Per finire parliamo un po’ delle relazioni tra Italia e Libia…
«So a cosa alludi – risponde Salha con un sorriso malizioso – ; Silvio Berlusconi era molto amico del Colonnello Gheddafi, un’amicizia che noi libici facevamo fatica a capire e a giustificare. Da cosa era dettata? Dagli interessi dell’Eni? Sarebbero stati tutelati comunque perché antecedenti a Berlusconi. Dalla necessità di riappacificarsi dopo la parentesi coloniale? Ma noi libici abbiamo sempre avuto un buon rapporto con gli italiani. Se c’era qualcuno che invece gettava benzina sul fuoco quello era proprio il Colonnello Gheddafi che utilizzava alcuni simboli della nostra storia come Omar-El Mukhtar (il leone del deserto catturato e fatto impiccare da Rodolfo Graziani) per aizzare l’odio anti-italiano salvo poi cambiare del tutto atteggiamento davanti alla promessa del governo italiano di costruire, come riparazione per i danni coloniali, la famosa autostrada dell’amicizia di 1700 Km che avrebbe dovuto attraversare tutta la Libia dal confine con la Tunisia a quello con l’Egitto.
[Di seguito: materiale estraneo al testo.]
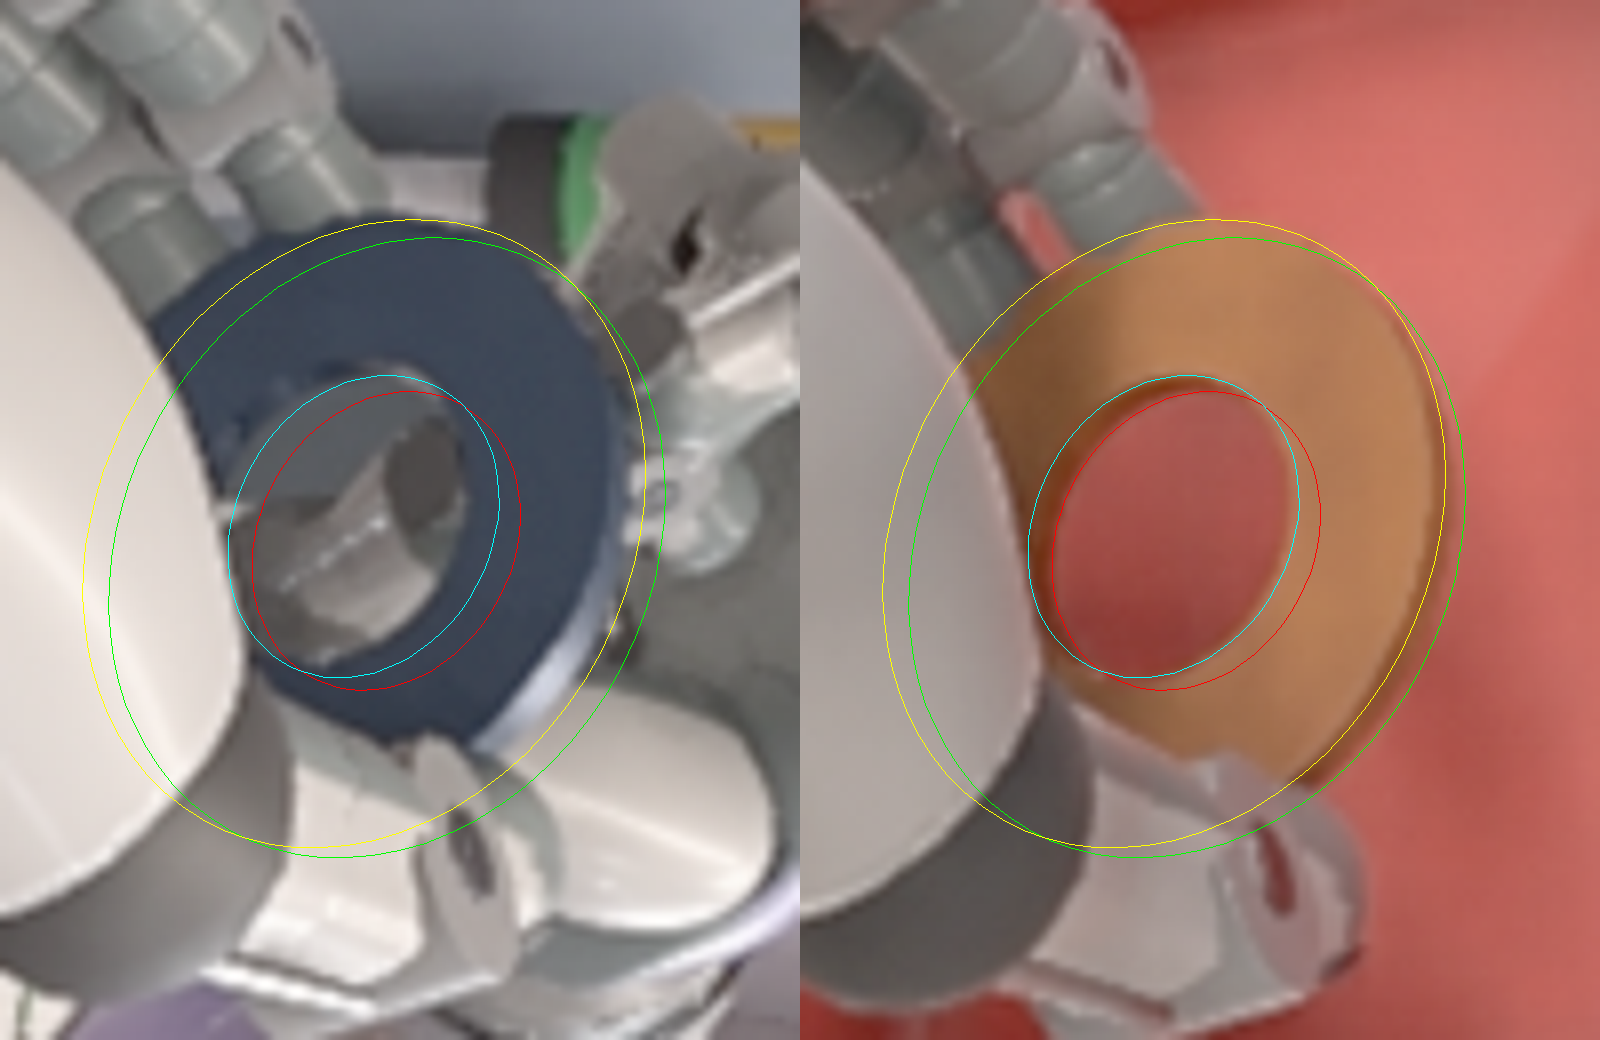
Peccato che quella promessa sia rimasta lettera morta al pari delle altre promesse di ammodernamento del Paese fatte da Gheddafi. In conclusione non ho mai capito quale fosse la vera natura dei rapporti tra Gheddafi e Berlusconi, ma questo ora appartiene al passato. La Libia e l’Italia hanno nuovi governi che sapranno rinsaldare i legami di amicizia e di cooperazione tra i nostri popoli».